Лежали в траве, скупо перебрасывались словами, ждали: когда прекратится всякое движение, они встанут и пойдут на юго-восток. Ковалю страшно хотелось закурить. Время от времени он лез рукой в карман — и вытаскивал руку обратно. Нельзя… Матеуш не хотел признаться в этом даже самому себе, но он боялся. Боялся… Одно дело говорить о борьбе на собраниях, а совсем другое — за городом ждать момента выхода на операцию, отдавать себе отчет в том, что в случае встречи с любым патрулем у них не останется никаких шансов на удачу. Да, лежать в траве и вслушиваться в этот вечер, при каждом шелесте гадать, не немцы ли идут… Станут ли они легкой добычей жандармов или окажут сопротивление?

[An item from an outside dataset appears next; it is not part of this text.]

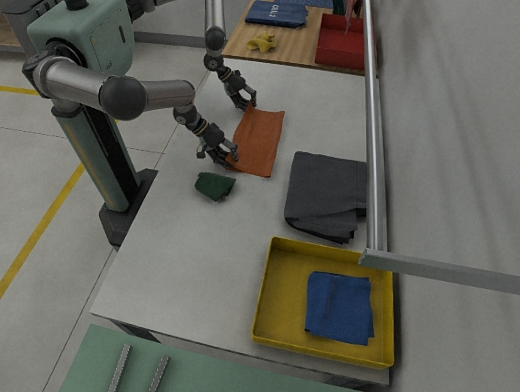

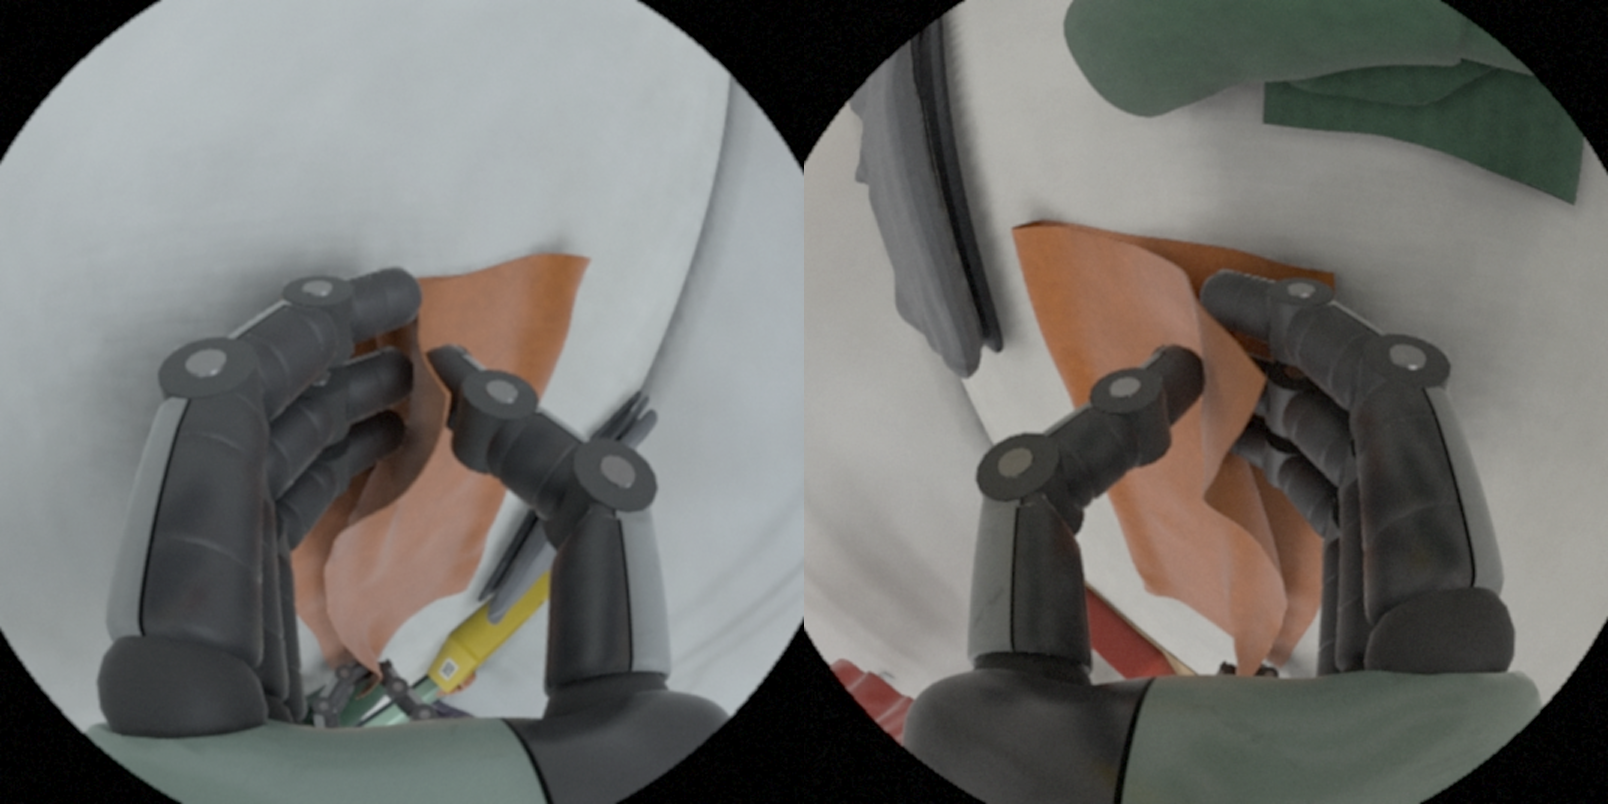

Когда-то он воевал, была у него сила и твердая рука. Брал на мушку людей в рогатых шлемах, не обращал внимания на свист пуль. Насмотрелся на смерть своих и чужих. Да, когда-то он был солдатом. Сегодня он боялся за себя и за этих шестерых, лежащих рядом с ним. Долго колебался, прежде чем дал согласие. А чтобы доказать Козе, что колебался не от страха, решил сам пойти на операцию.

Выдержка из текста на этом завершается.